By the time the grass began to grow the famine had waxed sore. For several months we had no bread. Beef, milk, pig-weeds, segoes, and thistles formed our diet. I was the herd boy, and while out watching the stock, I used to eat thistle stalks until my stomach would be as full as a cow's. At last the hunger was so sharp that father took down the old bird-pecked ox-hide from the limb; and it was converted into most delicious soup, and enjoyed by the family as a rich treat.
As the summer crept on, and the scant harvest drew nigh, the fight with the crickets commenced. Oh, how we fought and prayed, and prayed and fought the myriads of black, loathsome insects that flowed down like a flood of filthy water from the mountainside. And we should surely have been inundated, and swept into oblivion, save for the merciful Father's sending of the blessed sea gulls to our deliverance.

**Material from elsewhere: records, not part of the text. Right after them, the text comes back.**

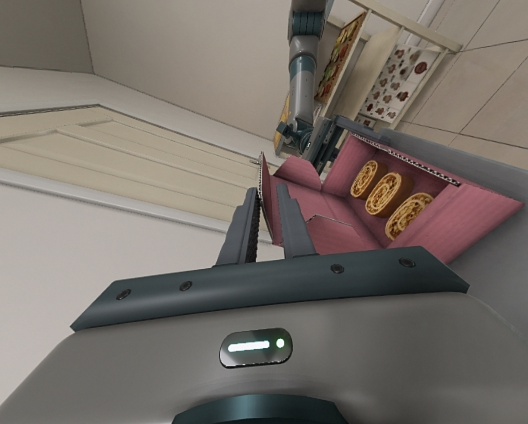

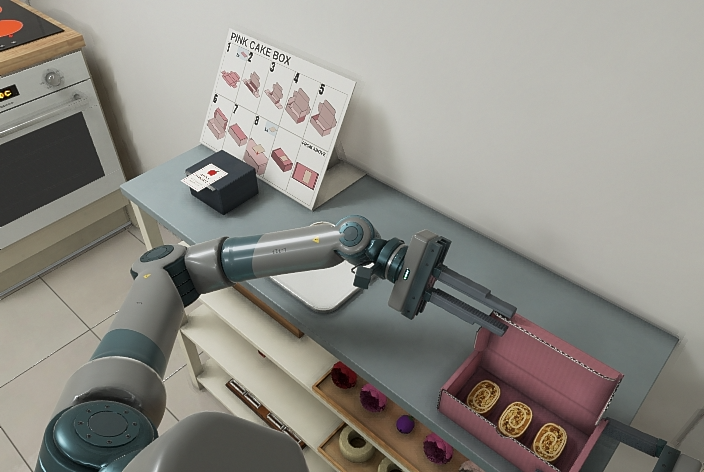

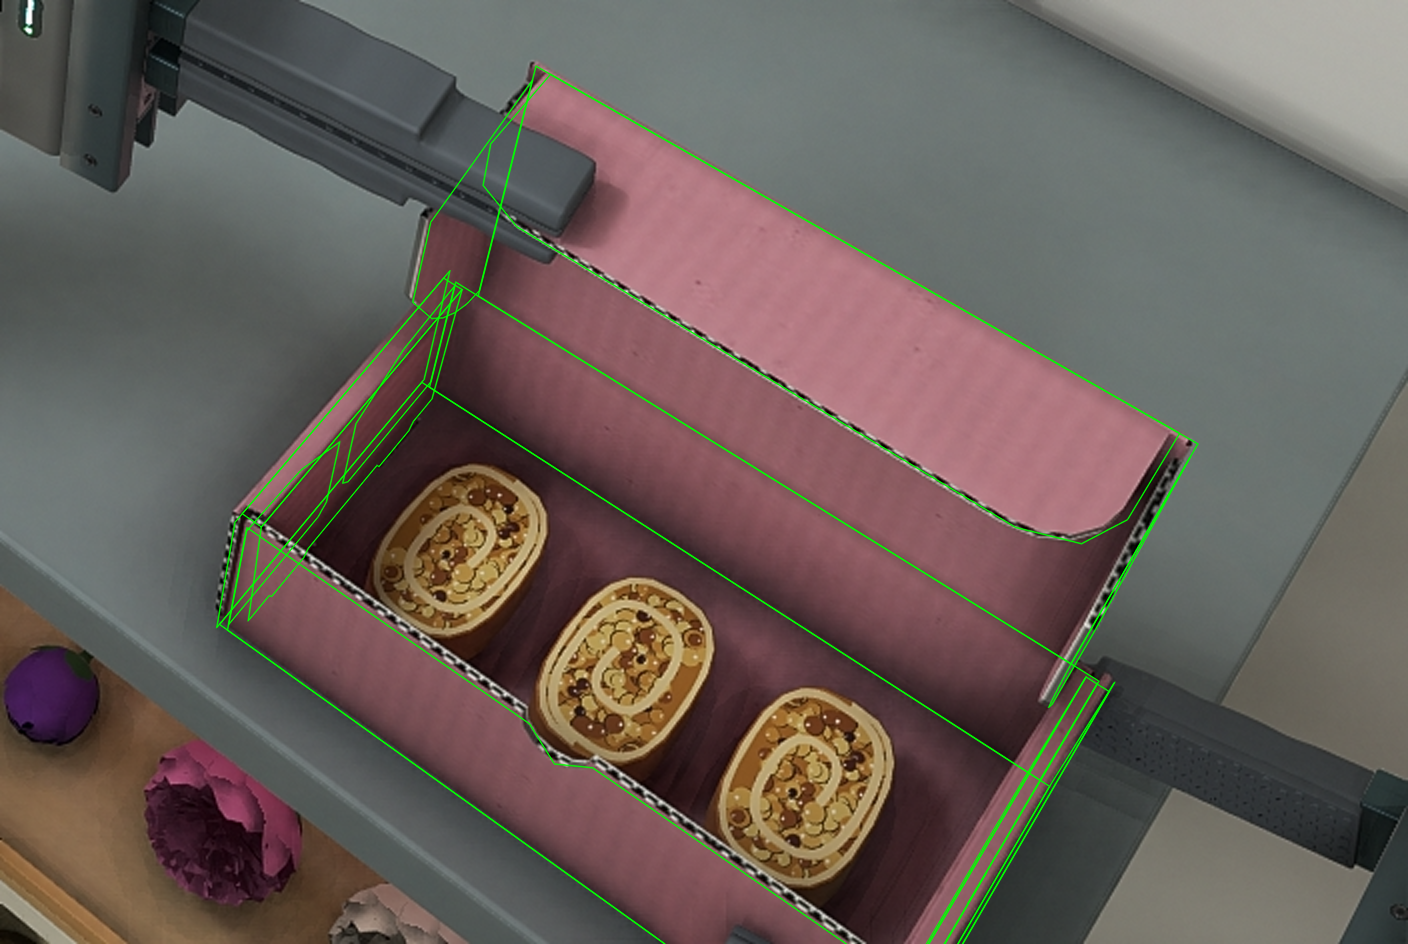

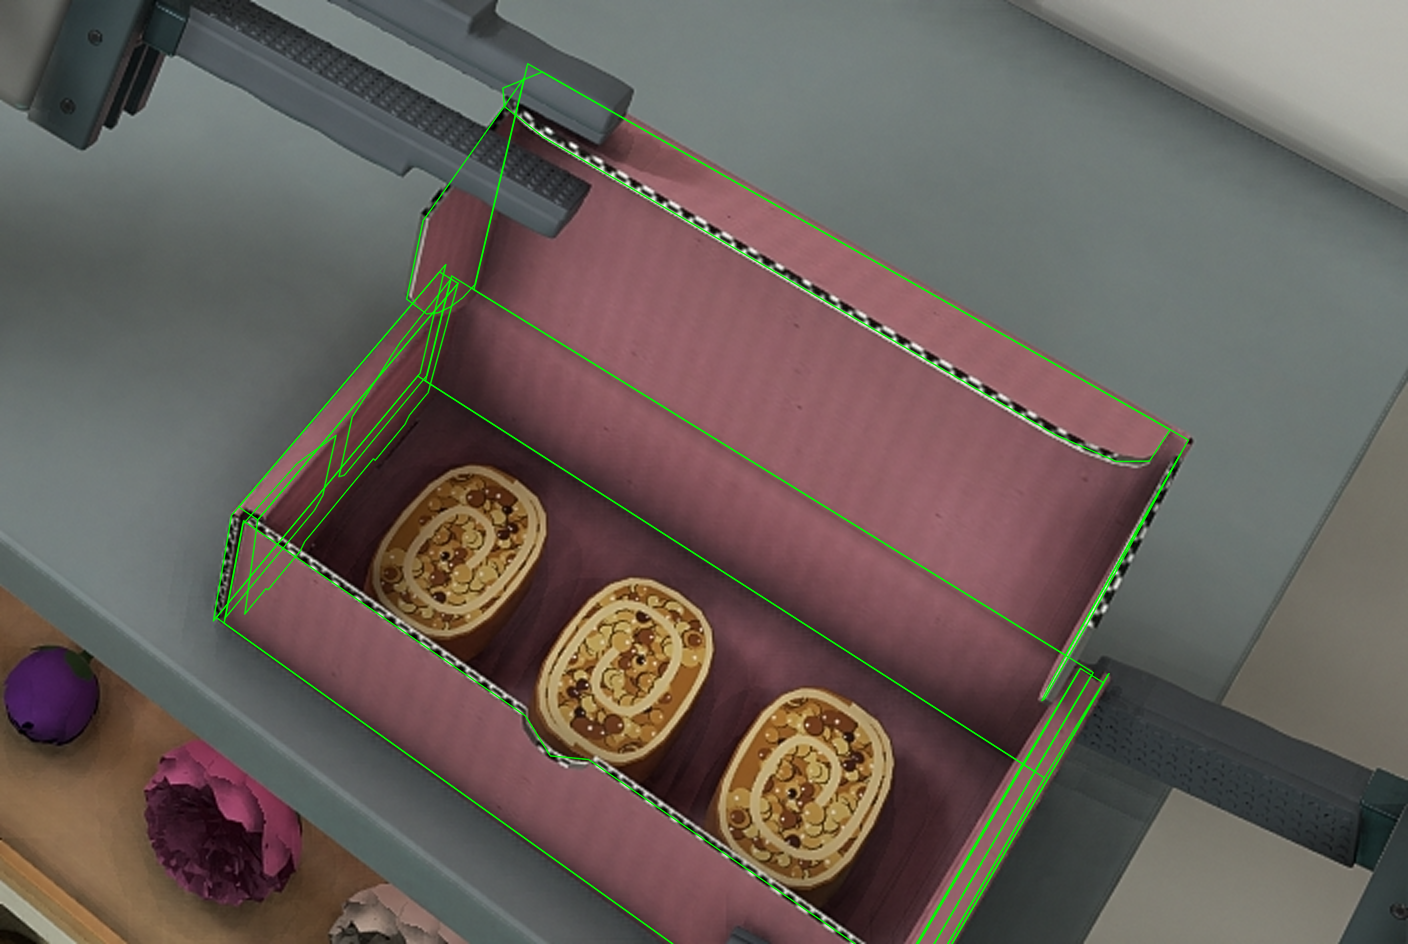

The first I knew of the gulls, I heard their sharp cry. Upon looking up, I beheld what appeared like a vast flock of pigeons coming from the northwest. It was about three o'clock in the afternoon. My brother Franklin and I were trying to save an acre of wheat of father's, growing not far from where the Salt Lake Theatre now stands. The wheat was just beginning to turn yellow. The crickets would climb the stalk, cut off the head, then come down and eat it. To prevent this, my brother and I each took an end of a long rope, stretched it full length, then walked through the grain holding the rope so as to hit the heads, and thus knock the crickets off. From sunrise till sunset we kept at this labor; for as darkness came the crickets sought shelter, but with the rising of the sun they commenced their ravages again.
I have been asked "how numerous were the gulls."

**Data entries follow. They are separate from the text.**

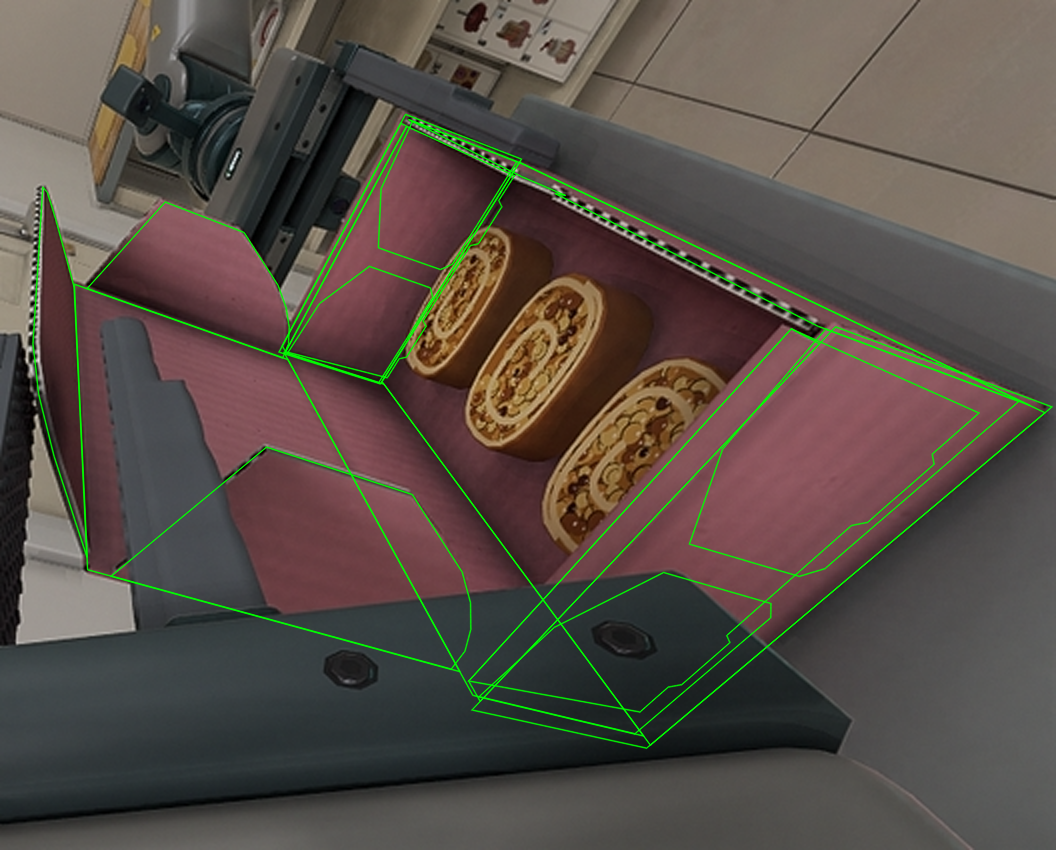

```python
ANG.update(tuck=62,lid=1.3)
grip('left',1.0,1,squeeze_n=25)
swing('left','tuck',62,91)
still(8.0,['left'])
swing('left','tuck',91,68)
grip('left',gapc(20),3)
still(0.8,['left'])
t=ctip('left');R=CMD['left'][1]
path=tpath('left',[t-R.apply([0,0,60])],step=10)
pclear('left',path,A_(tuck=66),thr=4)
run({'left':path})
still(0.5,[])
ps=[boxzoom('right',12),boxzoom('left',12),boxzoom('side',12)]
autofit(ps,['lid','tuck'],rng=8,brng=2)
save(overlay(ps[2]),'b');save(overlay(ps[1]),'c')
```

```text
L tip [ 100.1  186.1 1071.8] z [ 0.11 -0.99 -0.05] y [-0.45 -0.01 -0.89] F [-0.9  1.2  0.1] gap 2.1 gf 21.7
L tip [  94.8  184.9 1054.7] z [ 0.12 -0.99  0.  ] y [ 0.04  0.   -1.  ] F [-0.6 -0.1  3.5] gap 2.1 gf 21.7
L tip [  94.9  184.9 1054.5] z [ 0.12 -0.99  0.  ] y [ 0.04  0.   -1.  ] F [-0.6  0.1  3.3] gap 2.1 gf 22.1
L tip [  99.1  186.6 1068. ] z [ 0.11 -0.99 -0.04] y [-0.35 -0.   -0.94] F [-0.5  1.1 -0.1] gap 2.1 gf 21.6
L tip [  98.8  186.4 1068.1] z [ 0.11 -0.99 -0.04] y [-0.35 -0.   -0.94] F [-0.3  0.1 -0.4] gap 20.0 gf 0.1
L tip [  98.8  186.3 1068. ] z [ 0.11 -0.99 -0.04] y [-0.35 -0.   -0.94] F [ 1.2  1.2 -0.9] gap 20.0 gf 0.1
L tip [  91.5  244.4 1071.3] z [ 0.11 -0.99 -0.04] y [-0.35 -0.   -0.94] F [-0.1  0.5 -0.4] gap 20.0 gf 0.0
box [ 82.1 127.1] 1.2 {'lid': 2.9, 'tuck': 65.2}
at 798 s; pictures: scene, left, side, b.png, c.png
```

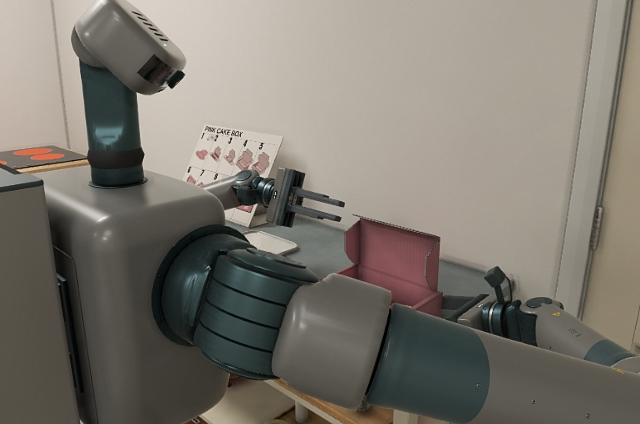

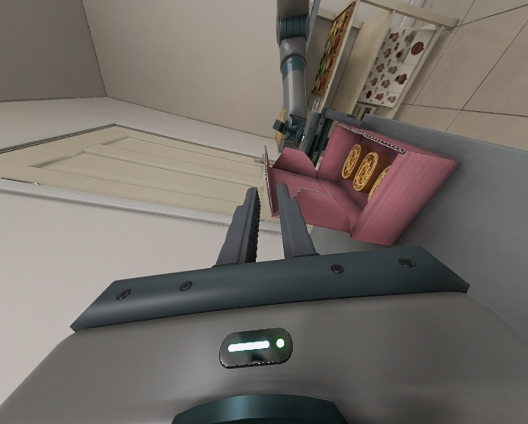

There must have been thousands of them. Their coming was like a great cloud; and when they passed between us and the sun, a shadow covered the field. I could see the gulls settling for more than a mile around us. They were very tame, coming within four or five rods of us.
At first we thought that they, also, were after the wheat, and this thought added to our terror: but we soon discovered that they devoured only the crickets. Needless to say, we quit drawing the rope, and gave our gentle visitors the possession of the field. As I remember it, the gulls came every morning for about three weeks, when their mission was apparently ended, and they ceased coming. The precious crops were saved.

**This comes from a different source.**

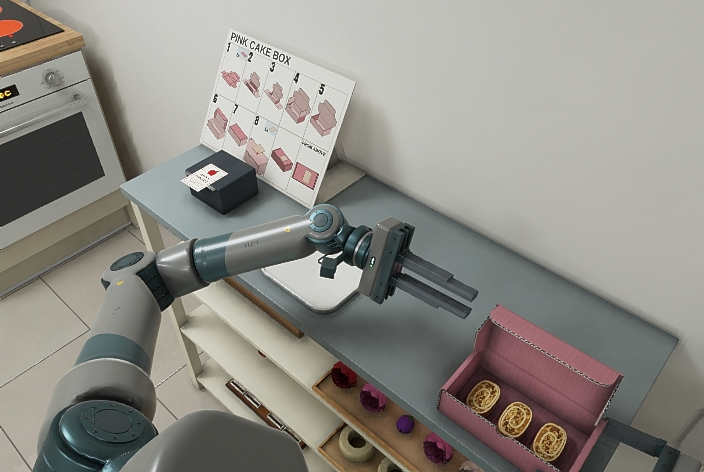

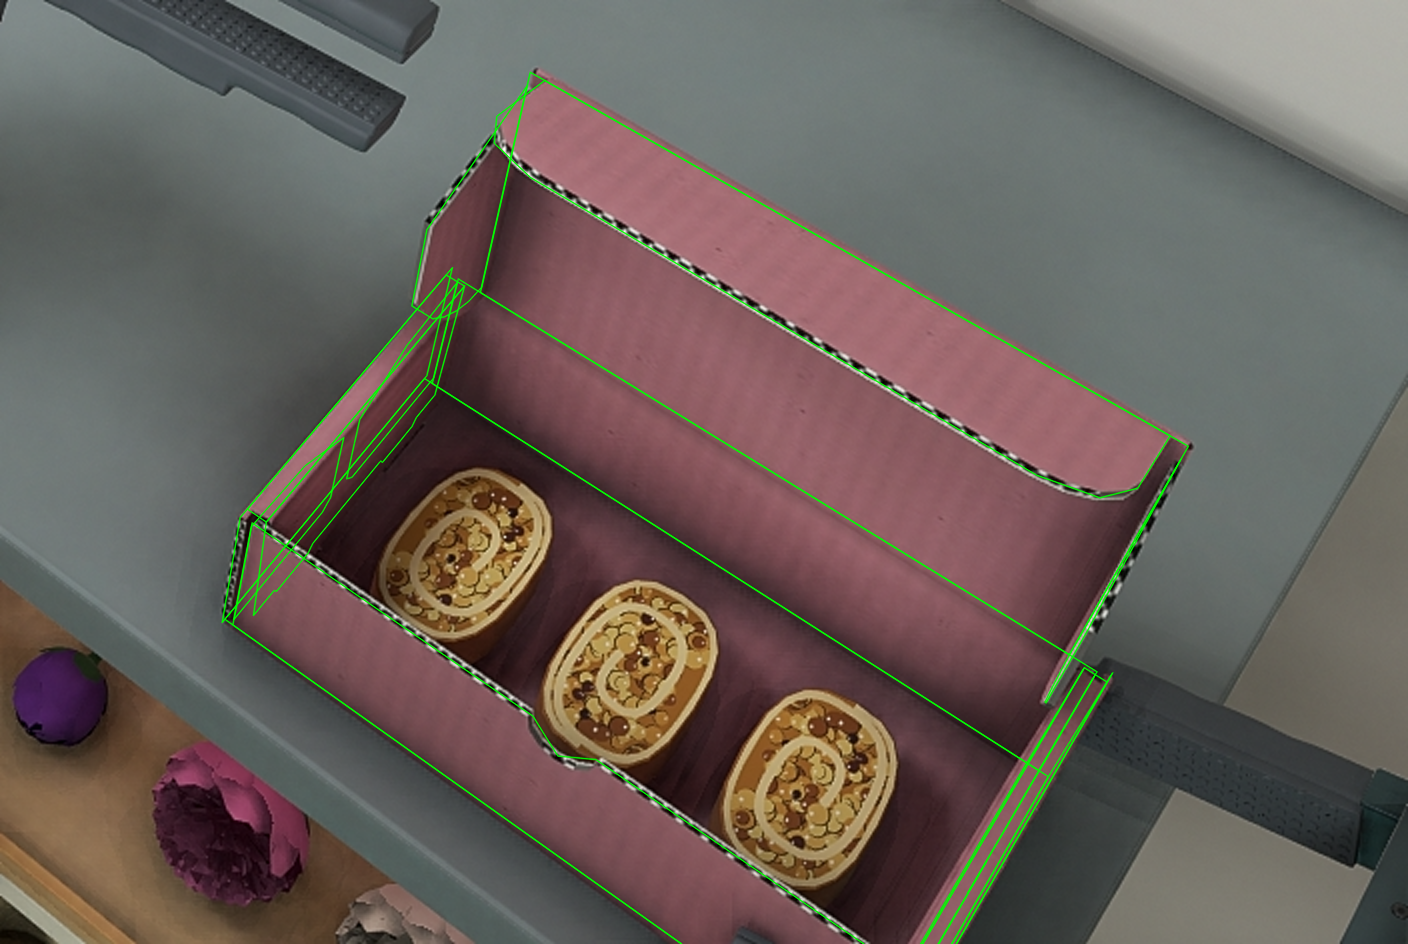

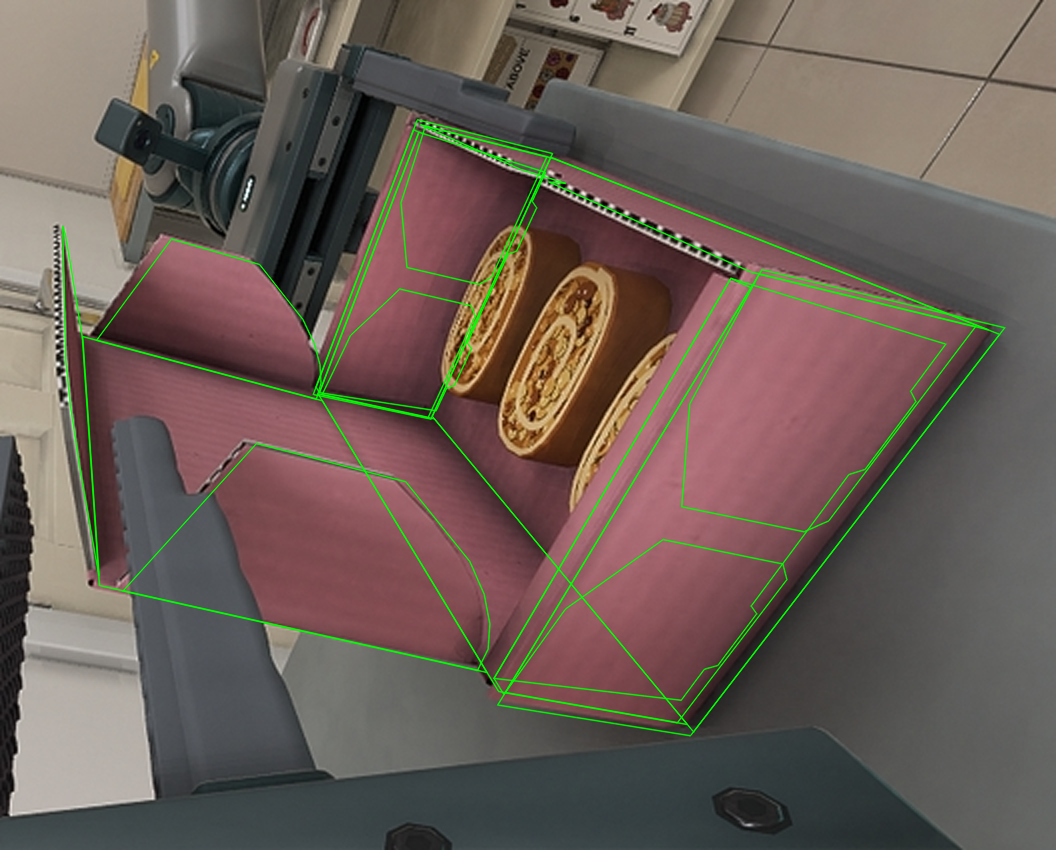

I have met those who were skeptical about the gulls' being sent by divine Providence, for the salvation of our people, but I believe it most firmly; as witness the preparedness of the Indians. They kept on hand baskets purposely made to put in the creeks to catch the loathsome insects as they floated down the streams, and they caught them by tons, sun-dried them, then roasted them, and made them into a silage that would keep for months. Their skill in this convinces me that the coming of the crickets had been continuous for ages. Nor had the cricket crop ever been interrupted before until our people came, and the coming of the gulls checked the increase of the loathsome insects. The gulls were sent by the same Power that sent the quails to feed the Israelites.
Do I love the sea gulls? I never hear their sharp, shrill cry but my heart leaps with joy and gladness, for I know that they saved my father's family and his people from a fearful death. Bless the gulls! They and the lovely sego lilies should ever be remembered, protected, and sacredly cherished by the children of the Latter-day Saints.